Still, come Tuesday, Davis could be the second U.S. governor recalled from office. (North Dakotans ousted Lynn Frazier in 1921.)
Spasms of discontent occur at regular intervals in the sometimes unsunny Golden State: The ``We're Mad as Hell State'' could be the license plate slogan. From property tax revolts in the 1970s to state Supreme Court justice ousters in the '80s to term limits in the '90s, Californians have shown they can apply direct democracy as readily as sunblock.
For some, bouncing the governor would not be enough. ``I'd like to recall most of the Legislature,'' said Bruce Beasley, a businessman in Orange County.
But even this feisty tradition didn't prepare Californians and the nation for the dozens of candidates, thousands of jokes and millions of dollars that the trend-setting state has dished up this time around.
Arnold Schwarzenegger's candidacy pumped up the recall like a shot of steroids, helping create a convergence of celebrity and national politics. The contest has fed partisan anger, reviving memories of the contested Florida presidential election, and shaken up party loyalties.
Exciting times in California. Maybe the most ever? ``Outside the founding of the state itself, yes,'' said state librarian Kevin Starr, reaching deep into the mists of 1850.
And there is potential for the outcome to reverberate far beyond Tuesday's election and California's borders, in the 22 other states that have initiative, referendum or recall provisions.
``Hope so,'' Ted Costa, head of the People's Advocate taxpayers group that launched the recall movement, said with optimistic brevity as the vote neared.
Costa's quest, and the state's wild ride, began in February when People's Advocate announced the recall effort. ``We can't wait four years (for the next election). We have to get our financial house in order,'' he said.
The announcement fit easily into California's heritage. In the early 20th century, when government was under the thumb of corrupt big business, progressive Gov. Hiram Johnson pushed for recall and initiative provisions that make citizen power plays a relative snap.
This time around, California had gone from a $10 billion budget surplus in 1999, when Davis became governor, to a $38 billion deficit. The deficit now is projected to be about $8 billion for the next fiscal year.
While many analysts agreed he could have done little to prevent the 2000-01 energy crisis or shield the nation's most populous state from a nationwide economic malaise, his critics had none of it.
They blamed him for that and more, including lying about the size of the deficit to win re-election in November, which Davis denied.
Davis protested that he shouldn't have to take the rap for the economy or for energy policies enacted by previous administrations.
But in supermarket parking lots, at malls, at stadiums, voters began signing their names to recall petitions.

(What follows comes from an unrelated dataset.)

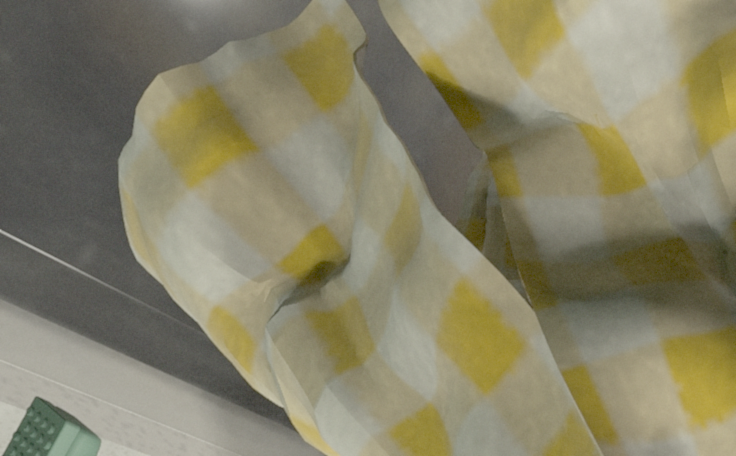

Their anger was fed on several fronts: a tripling of the state vehicle tax to make up part of the deficit; rising student fees at community colleges and universities, and Davis' reputation as a voracious fund-raiser who put the desires of big-money special interests ahead of the public good.
The grassroots petition process progressed slowly until Republican Congressman Darrell Issa stepped in.

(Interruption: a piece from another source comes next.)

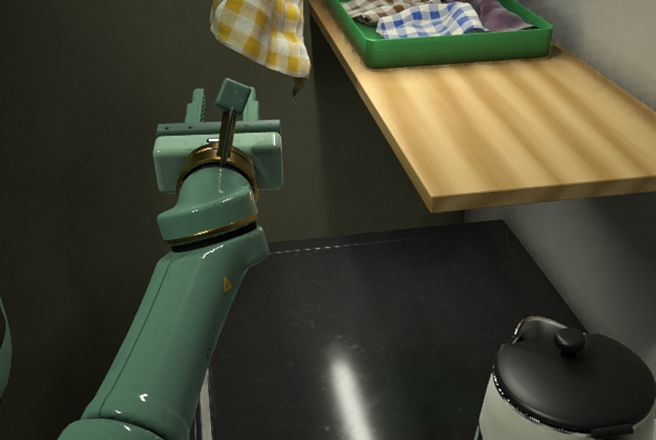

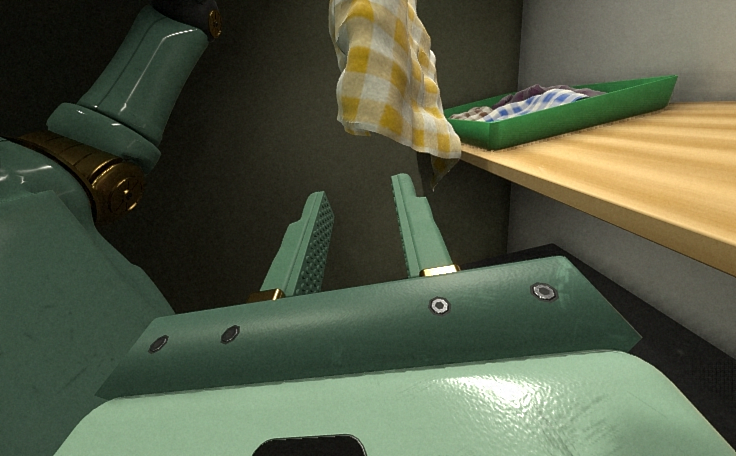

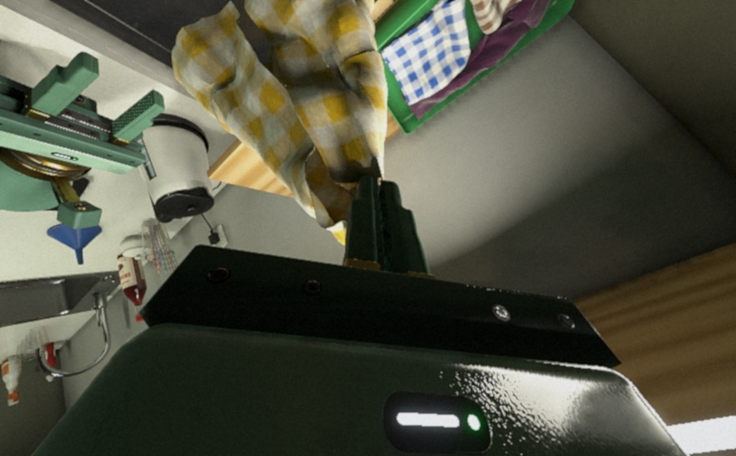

Issa, who represents a northern San Diego County district and made his fortune in car alarms, spent more than $1.7 million on the recall drive and explored his own run to replace Democrat Davis.

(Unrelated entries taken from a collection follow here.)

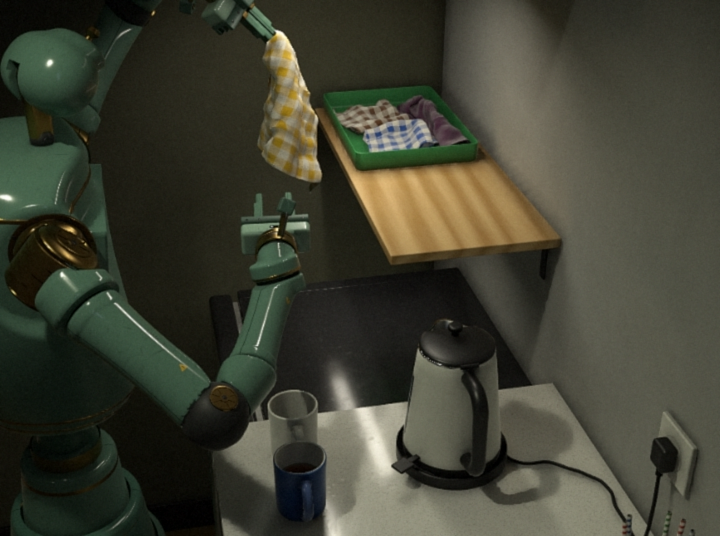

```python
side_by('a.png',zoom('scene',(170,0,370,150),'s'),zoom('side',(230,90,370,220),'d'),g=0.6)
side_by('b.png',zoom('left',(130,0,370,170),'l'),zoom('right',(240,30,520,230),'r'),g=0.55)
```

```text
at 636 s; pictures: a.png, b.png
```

About 900,000 signatures were required; by mid-July, the effort had collected nearly double that. It was clear that GOP discontent alone wasn't fueling the drive. As Republicans had predicted, they needed disaffected Democrats and independents to make it happen.
When the election was set for Oct. 7, the action really started.
Democratic Sen. Dianne Feinstein, considered a shoo-in to replace Davis if she ran, called the vote ``a terrible mistake'' and declined. That flung the door open wide enough for the big guy muscleman, actor and now Republican politician Schwarzenegger.
He strolled through on the arm of ``Tonight'' host Jay Leno, who provided an NBC stage for Schwarzenegger's Aug. 6 announcement. The decision to run, the actor told America, was his toughest since agreeing to a 1978 bikini wax.
Schwarzenegger clearly intended to run his own race, his way.
He was highly visible on talk shows that featured friendly hosts such as Oprah Winfrey and Larry King, and nearly invisible when it came to debates and interviews with political reporters, especially early in the campaign.
With Schwarzenegger's star power, the contest became the most heavily covered statewide election ever on the ABC, NBC and CBS nightly newscasts, according to the Tyndall Report, which monitors the programs.
It was also expensive, costing the state an estimated $66 million to put on. Candidates' spending approached that amount; with about two weeks left, they had already run through a combined $50 million.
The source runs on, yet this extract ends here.